CINA – Liu Xiaobo, attivista per i diritti umani e dissidente politico, è morto il 13 giugno scorso all’ospedale di Shenyang, dove era stato trasferito il 26 giugno scorso per l’aggravarsi delle sue condizioni: a maggio gli era stato diagnosticato un cancro al fegato in fase terminale. Il trasferimento era avvenuto su libertà condizionata: Xiaobo stava infatti scontando 11 anni di carcere per “incitamento al sovvertimento dello Stato“. Numerose voci si erano levate nel tentativo di portare l’attivista fuori dal Paese, ma la risposta di Pechino era sempre stata fermamente negativa.

Xiaobo, laureato in letteratura e invitato più volte da prestigiose università americane come docente in visita, era rientrato in Cina dagli Stati Uniti nel 1989 per partecipare alle proteste di Piazza Tienanmen. Convinse molti studenti e manifestanti a lasciare quel luogo quando il governo decise di inviare l’esercito, limitando così un massacro di cui ancora oggi non si ha un numero certo di vittime.

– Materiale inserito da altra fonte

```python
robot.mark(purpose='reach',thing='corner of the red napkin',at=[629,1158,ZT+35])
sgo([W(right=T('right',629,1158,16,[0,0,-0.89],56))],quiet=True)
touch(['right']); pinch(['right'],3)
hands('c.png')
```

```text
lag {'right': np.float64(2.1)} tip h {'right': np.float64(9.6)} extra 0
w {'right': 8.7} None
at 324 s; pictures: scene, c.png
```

Liu Xiaobo insieme alla moglie, la poetessa Liu Xia, attualmente agli arresti domiciliari

Il 10 dicembre 2008, in coincidenza con il 60° anniversario dalla pubblicazione della ‘Dichiarazione Universale dei Diritti dell’Uomo’ (redatta Parigi il 10 dicembre 1940), è stata pubblicata online la ‘Charta o8‘, un manifesto firmato da circa 300 intellettuali la cui redazione era stata coordinata e promossa da Liu Xiaobo e il cui nome era ispirato alla ‘Charta 77‘, scritta negli anni Settanta dai dissidenti cecoslovacchi. Il documento conteneva la richiesta di 19 riforme dell’assetto politico-costituzionale cinese volte a migliorare l’effettiva applicazione della democrazia e dei diritti umani, con una particolare attenzione rivolta alla separazione dei poteri e alle libertà di espressione e di stampa.

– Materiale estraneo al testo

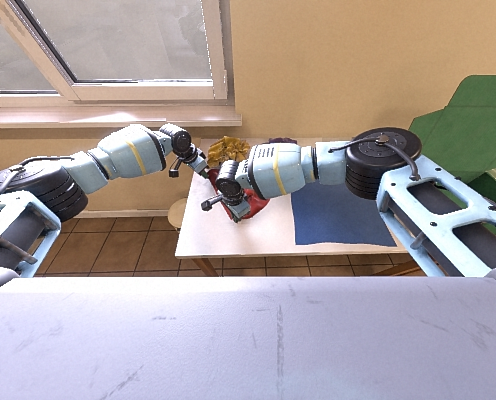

E’ stata proprio la ‘Charta 08’ a costargli la condanna a 11 anni di carcere nel 2009 per ‘attività dirette al sovvertimento dell’ordine’, ma grazie ad essa nel 2010 Liu Xiaobo è stato insignito del premio Nobel per la Pace, che naturalmente non ha potuto ritirare di persona. All’annuncio del vincitore, il governo cinese ha oscurato il collegamento con la Norvegia ed espresso dissenso verso la scelta dei giudici, censurando la quasi totalità dei riferimenti all’attivista.

A distanza di quasi trent’anni dal massacro di Piazza Tienanmen, uno dei suoi protagonisti, promotore di libertà e di diritti di fatto negati in un regime che tende a soffocare ogni dissenso, muore come prigioniero, ennesima testimonianza che se molto è stato fatto, molto resta ancora da fare.